Who knew Target even sold wine? And while some of it was gross, cheap, wine, some of it was actually pretty good, if you’re adventurous and like to try boutique wines from small, predominantly Californian vintners. (I do.)

It was a fun trip.

And at least we got the juicer.

CC BY-NC-ND 4.0 The Problem with Target by Melissa Bartell is licensed under a Creative Commons Attribution-NonCommercial-NoDerivatives 4.0 International License.

2 thoughts on “The Problem with Target

  1. Ahh, yes, the ubiquitous “I’m just getting some coffee filters (or some socks, or some tupperware, or some printer paper) which turns out to be an espresso maker, a set of china, and a new computer. Been there, done that.

    I am getting more focused as I get older. I’m running out of room to put stuff.

    Your jewelry armoire is very nice, however. I could be tempted.

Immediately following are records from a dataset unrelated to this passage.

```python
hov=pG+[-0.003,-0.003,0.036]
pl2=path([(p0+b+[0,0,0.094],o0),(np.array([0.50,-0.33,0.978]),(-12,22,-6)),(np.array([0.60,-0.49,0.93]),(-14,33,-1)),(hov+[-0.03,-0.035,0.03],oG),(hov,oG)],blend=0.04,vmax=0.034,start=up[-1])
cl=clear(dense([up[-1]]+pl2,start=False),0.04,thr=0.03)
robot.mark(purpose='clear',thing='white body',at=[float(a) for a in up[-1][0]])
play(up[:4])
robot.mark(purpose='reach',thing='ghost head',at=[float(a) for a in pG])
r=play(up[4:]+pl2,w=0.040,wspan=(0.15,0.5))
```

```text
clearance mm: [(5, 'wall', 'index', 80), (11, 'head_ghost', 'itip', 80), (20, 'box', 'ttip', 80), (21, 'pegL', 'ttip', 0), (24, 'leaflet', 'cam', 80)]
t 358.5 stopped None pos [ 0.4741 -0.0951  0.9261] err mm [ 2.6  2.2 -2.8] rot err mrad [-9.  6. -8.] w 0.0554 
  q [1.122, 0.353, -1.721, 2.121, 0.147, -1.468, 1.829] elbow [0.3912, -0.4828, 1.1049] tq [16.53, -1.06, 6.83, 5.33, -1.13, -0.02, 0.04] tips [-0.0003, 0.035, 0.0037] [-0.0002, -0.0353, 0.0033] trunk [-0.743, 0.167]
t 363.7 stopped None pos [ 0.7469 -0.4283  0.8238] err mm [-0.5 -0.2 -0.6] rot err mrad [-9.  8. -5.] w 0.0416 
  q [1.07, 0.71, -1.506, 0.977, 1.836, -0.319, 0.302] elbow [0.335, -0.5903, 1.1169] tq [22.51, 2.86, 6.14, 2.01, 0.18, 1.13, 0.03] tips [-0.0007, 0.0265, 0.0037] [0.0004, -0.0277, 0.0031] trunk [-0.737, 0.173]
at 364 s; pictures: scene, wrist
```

  2. I agree. I have this problem with Target more than any other store on the planet. I mean, for goodness sakes, they put a Starbucks IN THE STORE, so you can drink your white chocolate mocha while you shop. That gives you a ton of energy and suddenly you have to buy EVERYTHING!!!!

    We don’t have one here in Aberdeen, but we’ll be moving back to civilization soon and I am very nervous about our spending … we’ll have to freeze our credit cards again. :-)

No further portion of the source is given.